Without specifying a profile, Docker containers are used by default.

nextflow run jimmyliu1326/SamnSero_Nextflow -r [vers] --input samples.csv --out_dir results

Singularity

Add -profile singularity to use Singularity containers.

nextflow run jimmyliu1326/SamnSero_Nextflow -r [vers] --input samples.csv --out_dir results -profile singularity

Slurm + Singularity

For environments with Slurm support, append -profile singularity and specify your Slurm account using the --account parameter.

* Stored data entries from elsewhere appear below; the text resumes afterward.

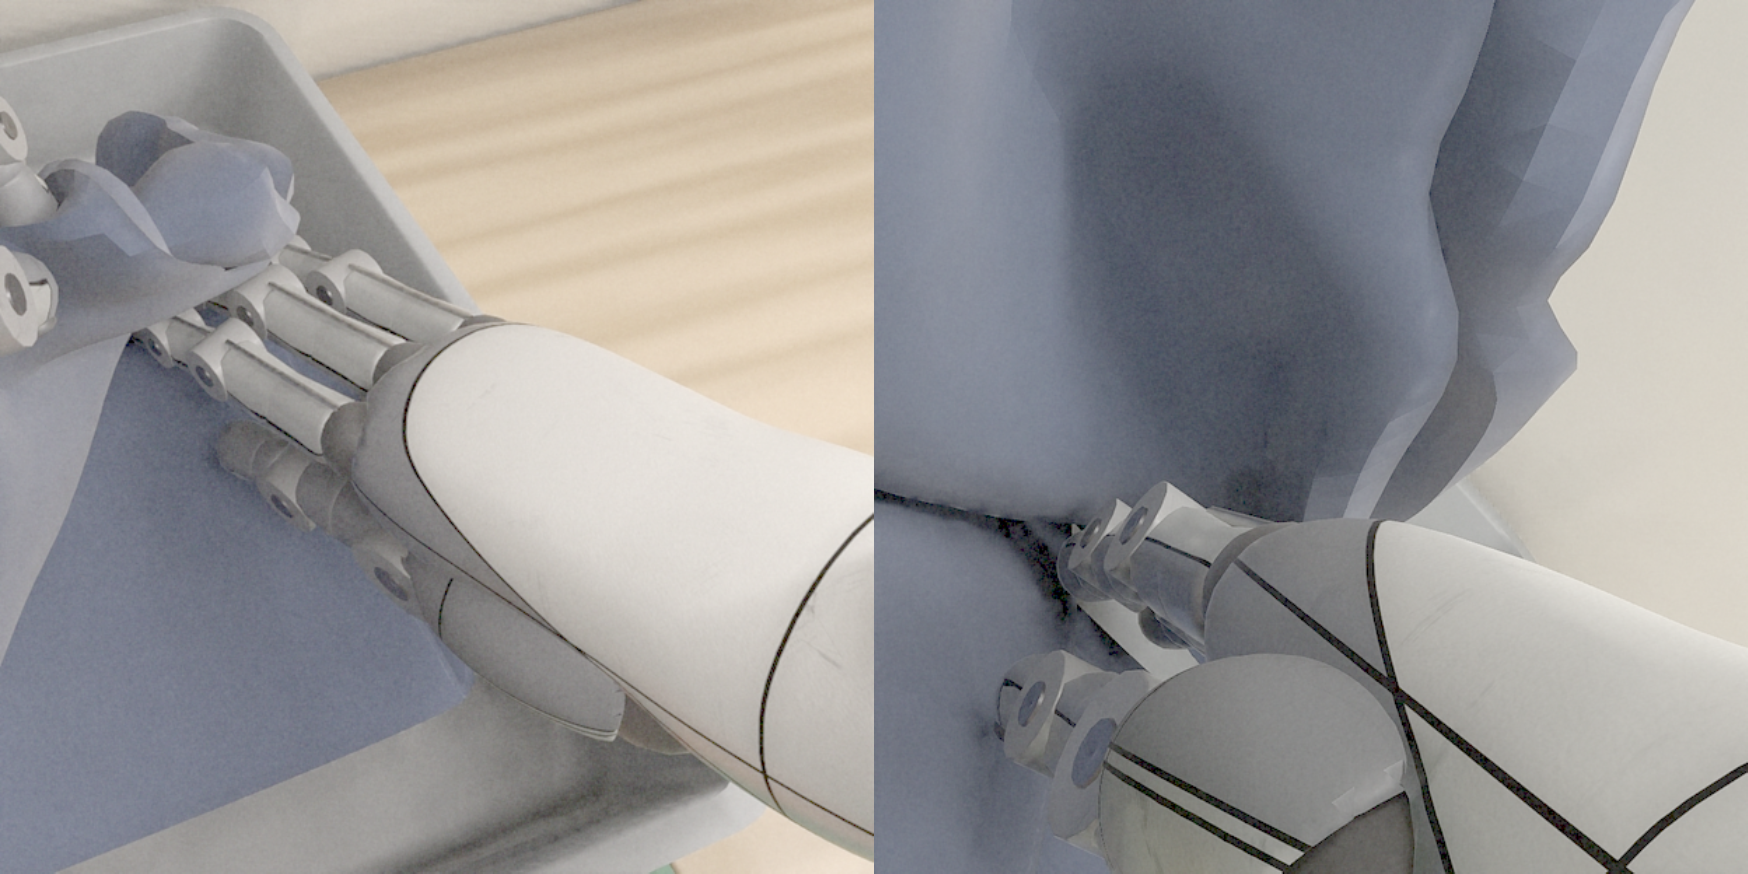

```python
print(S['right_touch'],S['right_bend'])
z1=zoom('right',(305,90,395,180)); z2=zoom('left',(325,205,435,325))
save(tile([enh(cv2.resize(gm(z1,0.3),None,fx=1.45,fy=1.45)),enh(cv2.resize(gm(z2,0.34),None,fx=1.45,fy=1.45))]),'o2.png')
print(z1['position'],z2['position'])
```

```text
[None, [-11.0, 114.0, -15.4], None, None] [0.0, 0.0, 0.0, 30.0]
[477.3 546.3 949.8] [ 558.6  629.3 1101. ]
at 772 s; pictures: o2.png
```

nextflow run jimmyliu1326/SamnSero_Nextflow -r [vers] --input samples.csv --out_dir results --account my-slurm-account -profile slurm,singularity 

(Meta-)Genome assembly

Both ONT long-read and Illumina paired-end short read genome assemblies are supported which can be toggled using --seq_platform nanopore/illumina.

For metagenomic data, use --meta on to generate metagenome assembled genomes (MAGs). Post-assembly contig binning is currently under active development. We are actively working towards resolving strain-level haplotypes and reconstruct genomes of individual strains which would enable the decomposition of mixed populations of the same species.

There is currently no plans to support hybrid genome assembly.

Data quality assessment and control

Sequencing data quality assessment and control can be invoked by the --qc option.

The sequencing data QA/QC involves the following modules:

  • nanoq: Read quality/length filtering
  • centrifuge: Taxonomic classification
  • krona: Visualization of microbial composition
  • QUAST: Genome assembly statistics summary
  • CheckM: Single copy marker gene analysis
  • nanocomp: Raw read summary statistics report

To use the --qc option, a pre-downloaded Centrifuge database is required, which can be downloaded from here.

After downloading the tar file, it needs to be decompressed into a directory, the path of which needs to supplied via the --centrifuge option along with --qc.